Это поведение было странным, но я предпочел думать, что это связанно с последними событиями, когда Архитектор прорвался через него в этот мир. Все-таки не каждая психика выдержит это. Вот поэтому Крыса так и спасается от этого, уйдя в себя.
Четыре этажа. Каждый этаж по три коридора, двадцать пять комнат в каждом коридоре. В каждой комнате по двое. Всего шестьсот человек в одном общежитии. Но «Пуля» считался самым маленьким. Вторым по количеству проживающих был «ЦПХ», там насчитывалось около восьмисот постояльцев. «Восемьсот сочных, изнывающих от желания и мужской ласки самок!» — как говаривал мой сосед Пашка Егерь. Но просто так попасть туда было, конечно же, невозможно. Там стояла довольно хитрая система охраны и всех пойманных в лучшем случае отправляли на гауптвахту.

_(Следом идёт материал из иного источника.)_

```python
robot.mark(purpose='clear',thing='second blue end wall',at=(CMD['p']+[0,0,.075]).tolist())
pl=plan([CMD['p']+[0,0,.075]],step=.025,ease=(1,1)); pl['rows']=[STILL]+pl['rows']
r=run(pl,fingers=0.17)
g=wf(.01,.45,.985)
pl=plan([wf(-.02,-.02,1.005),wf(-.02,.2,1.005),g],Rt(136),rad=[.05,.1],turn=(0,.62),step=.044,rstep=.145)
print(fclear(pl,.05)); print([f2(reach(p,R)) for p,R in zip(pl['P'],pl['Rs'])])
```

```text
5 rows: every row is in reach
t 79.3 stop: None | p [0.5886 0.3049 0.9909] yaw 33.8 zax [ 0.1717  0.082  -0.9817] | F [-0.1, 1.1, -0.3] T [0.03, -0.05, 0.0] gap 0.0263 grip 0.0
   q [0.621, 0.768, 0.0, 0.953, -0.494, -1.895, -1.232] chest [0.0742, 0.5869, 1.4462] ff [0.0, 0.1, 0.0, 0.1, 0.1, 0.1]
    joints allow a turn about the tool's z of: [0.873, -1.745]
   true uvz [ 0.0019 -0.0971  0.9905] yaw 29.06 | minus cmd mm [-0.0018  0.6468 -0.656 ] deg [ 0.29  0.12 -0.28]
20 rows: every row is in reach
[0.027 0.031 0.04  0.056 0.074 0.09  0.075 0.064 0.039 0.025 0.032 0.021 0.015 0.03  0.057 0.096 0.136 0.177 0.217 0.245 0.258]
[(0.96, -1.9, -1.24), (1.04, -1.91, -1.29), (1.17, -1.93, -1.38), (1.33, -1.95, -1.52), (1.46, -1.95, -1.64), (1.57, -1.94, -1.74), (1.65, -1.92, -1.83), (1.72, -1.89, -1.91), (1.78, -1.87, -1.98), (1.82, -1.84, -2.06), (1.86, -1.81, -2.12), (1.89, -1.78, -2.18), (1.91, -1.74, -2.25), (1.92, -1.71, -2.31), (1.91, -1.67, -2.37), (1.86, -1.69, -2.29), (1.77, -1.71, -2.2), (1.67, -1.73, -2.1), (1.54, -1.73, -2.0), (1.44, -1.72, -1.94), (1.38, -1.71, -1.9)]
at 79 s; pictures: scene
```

Однако обычно просто отчисляли с черным билетом, наличие которого гарантировало, что никогда ты больше на государственную службу не попадешь.
Распределял кадет не комендант, а сам Шмыгаль, но делал это спустя рукава, однако оригинально. Он приказал всем рассчитаться на «первый-второй».
— Все, кто первые — выйти вперед и сделать один шаг в левый бок. Теперь ваш сосед дышит вам в спину. Знакомьтесь. И по комнатам. Отбой.
Мы все. Облегченно выдохнув, двинули по своим комнатам.
Мне выпало жить с Пашкой Егерем.
Наше знакомство прошло довольно странно. Едва я, уставший и изнемогающий от боли в ногах после испытания, которое устроил нам Шмыгаль, ввалился в свою комнату, как Егерь спросил:
— Эй, парень, в «волоха» играть умеешь?
Именно так, без всякого приветствия.
— Что такое «волоха»? — устало спросил я.
Егерь аж вскочил с кровати. Ты что, не знаешь что такое «волоха»?! Да это же... Проше показать. Пошли!
— Куда?
— Пошли-пошли.
Он скинул тяжелый рюкзак прямо на кровать, уверенно двинул из комнаты.
Я хотел отказать ему, но он шел так уверенно, что я невольно направился за ним.
— Я второгодник, — произнес он, быстро топая вперед — я едва его догонял. — Кстати, меня Пашкой Егерем зовут.
— Александр Пушкин, — представился я.
— Я второгодник, — повторил тот.
— Как это?
Я с трудом представлял, как можно было остаться тут на второй год. Обычно неуспевающих отчисляли.